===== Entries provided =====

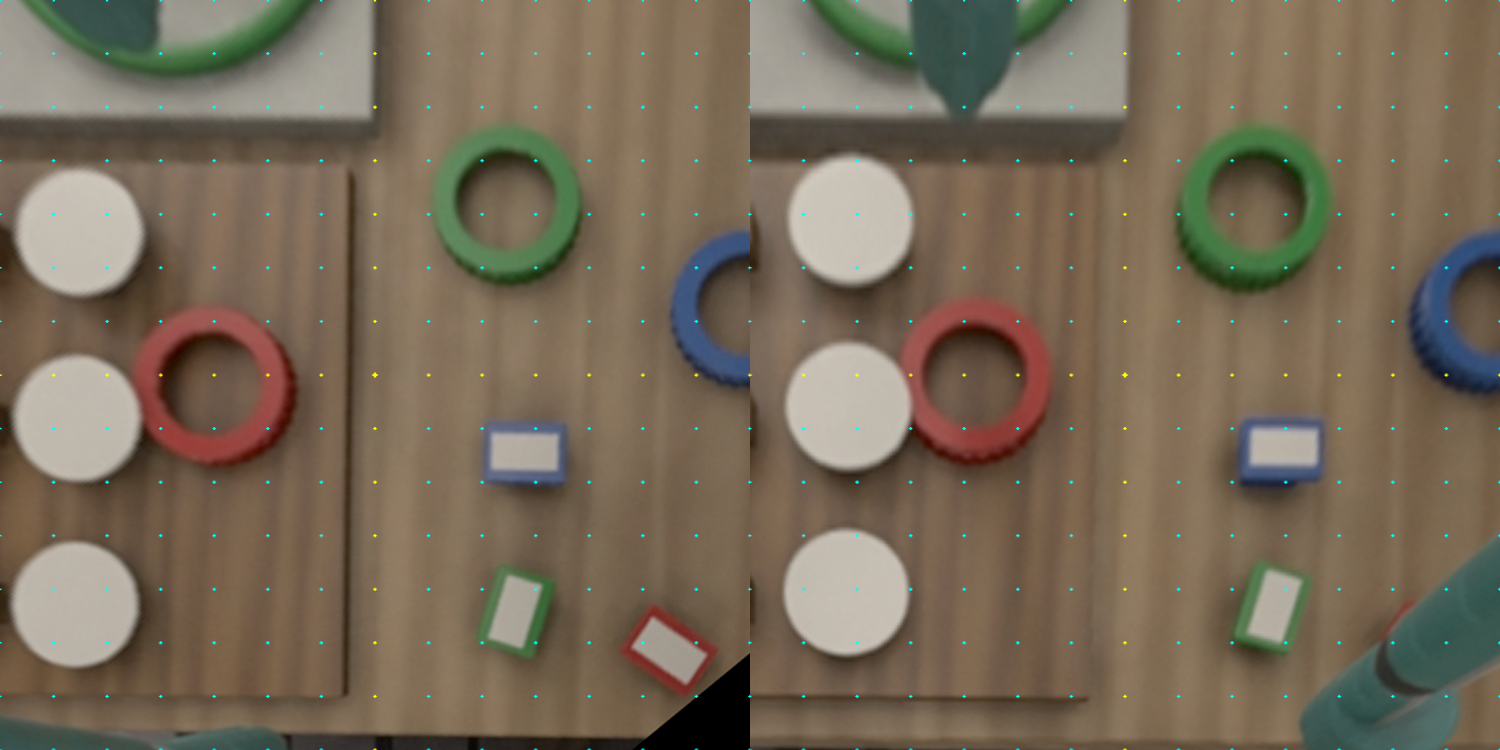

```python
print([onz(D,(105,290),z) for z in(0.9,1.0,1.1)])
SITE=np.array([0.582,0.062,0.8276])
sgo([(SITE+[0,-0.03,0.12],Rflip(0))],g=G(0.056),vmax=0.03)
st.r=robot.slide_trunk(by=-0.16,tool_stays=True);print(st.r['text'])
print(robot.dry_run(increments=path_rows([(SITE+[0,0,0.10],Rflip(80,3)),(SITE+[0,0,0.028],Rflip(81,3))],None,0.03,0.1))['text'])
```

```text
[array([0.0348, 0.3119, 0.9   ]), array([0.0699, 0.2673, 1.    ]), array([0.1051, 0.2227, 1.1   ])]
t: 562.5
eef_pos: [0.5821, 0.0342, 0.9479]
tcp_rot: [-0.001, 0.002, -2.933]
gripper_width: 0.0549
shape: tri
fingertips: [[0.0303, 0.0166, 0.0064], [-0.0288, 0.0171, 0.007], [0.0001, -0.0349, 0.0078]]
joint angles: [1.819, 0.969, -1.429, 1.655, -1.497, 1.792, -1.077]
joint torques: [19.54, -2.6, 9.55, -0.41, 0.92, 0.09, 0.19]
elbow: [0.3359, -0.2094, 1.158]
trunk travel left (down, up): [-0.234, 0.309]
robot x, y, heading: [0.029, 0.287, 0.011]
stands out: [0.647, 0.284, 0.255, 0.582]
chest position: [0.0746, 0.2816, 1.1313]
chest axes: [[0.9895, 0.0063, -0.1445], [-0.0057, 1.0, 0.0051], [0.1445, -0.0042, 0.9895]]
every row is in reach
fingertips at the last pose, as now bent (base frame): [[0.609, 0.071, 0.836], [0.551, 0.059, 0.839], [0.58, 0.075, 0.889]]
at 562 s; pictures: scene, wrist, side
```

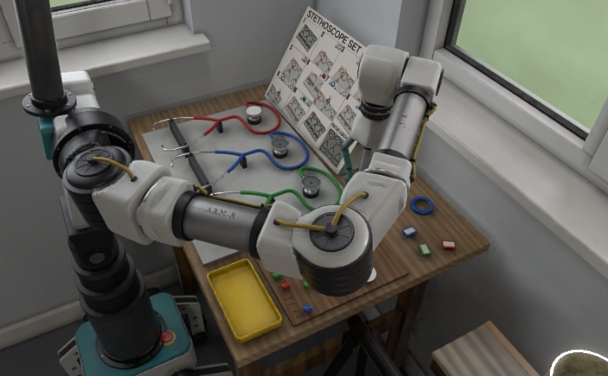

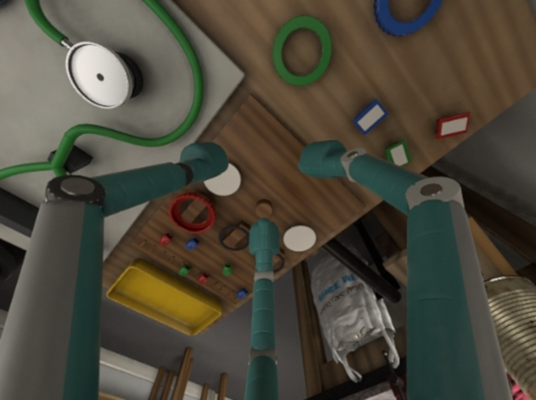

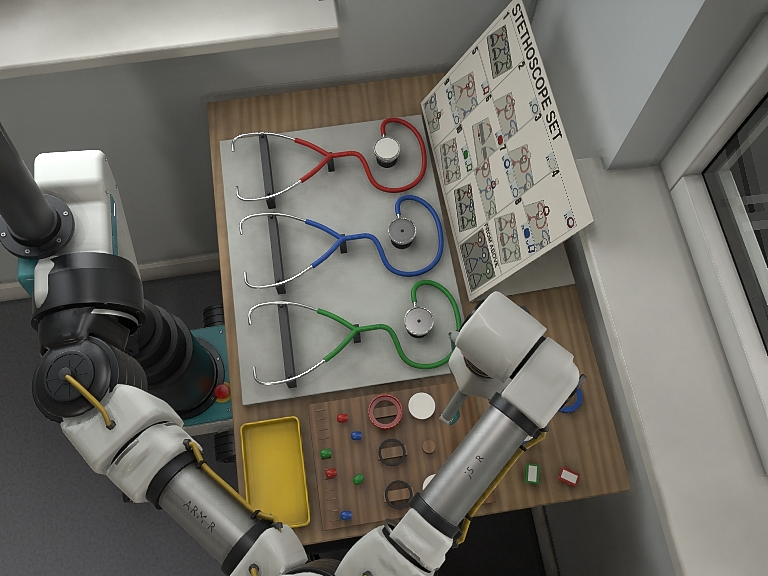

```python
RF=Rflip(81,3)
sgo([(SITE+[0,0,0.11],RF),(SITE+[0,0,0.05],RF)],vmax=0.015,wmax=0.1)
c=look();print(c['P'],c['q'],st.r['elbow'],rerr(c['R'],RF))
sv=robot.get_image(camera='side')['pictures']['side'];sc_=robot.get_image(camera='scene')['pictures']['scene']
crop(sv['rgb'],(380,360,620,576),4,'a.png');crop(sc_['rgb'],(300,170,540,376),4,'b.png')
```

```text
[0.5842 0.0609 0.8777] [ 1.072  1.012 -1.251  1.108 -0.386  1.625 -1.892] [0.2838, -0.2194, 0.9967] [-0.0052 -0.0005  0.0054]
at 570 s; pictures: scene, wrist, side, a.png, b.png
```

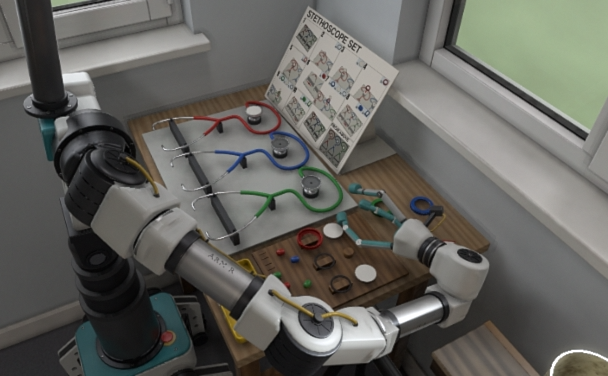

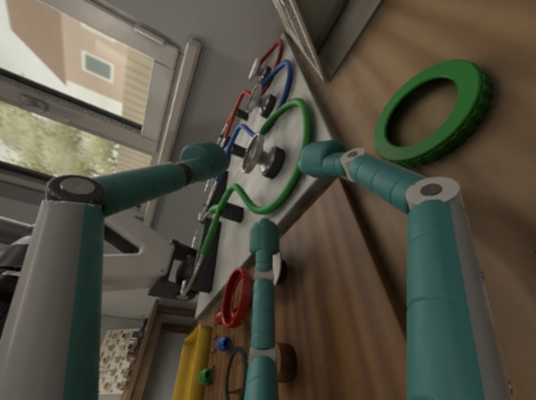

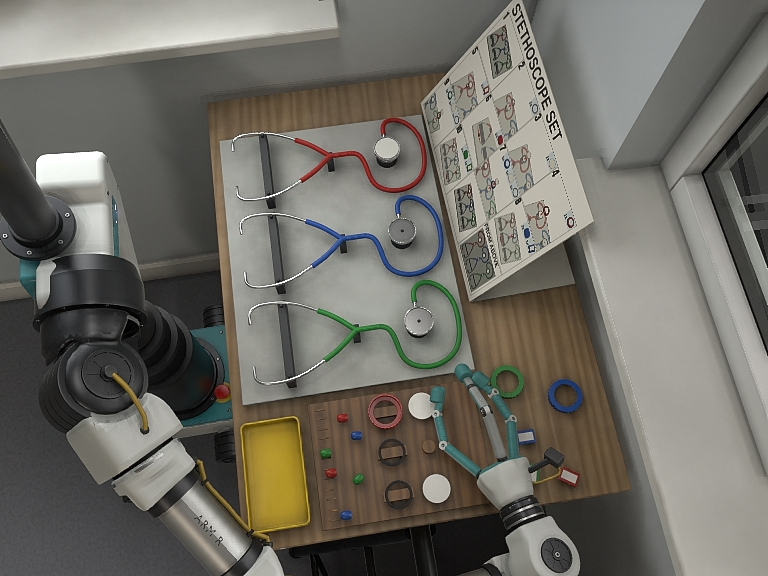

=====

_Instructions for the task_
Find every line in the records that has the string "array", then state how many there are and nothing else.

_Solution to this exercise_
2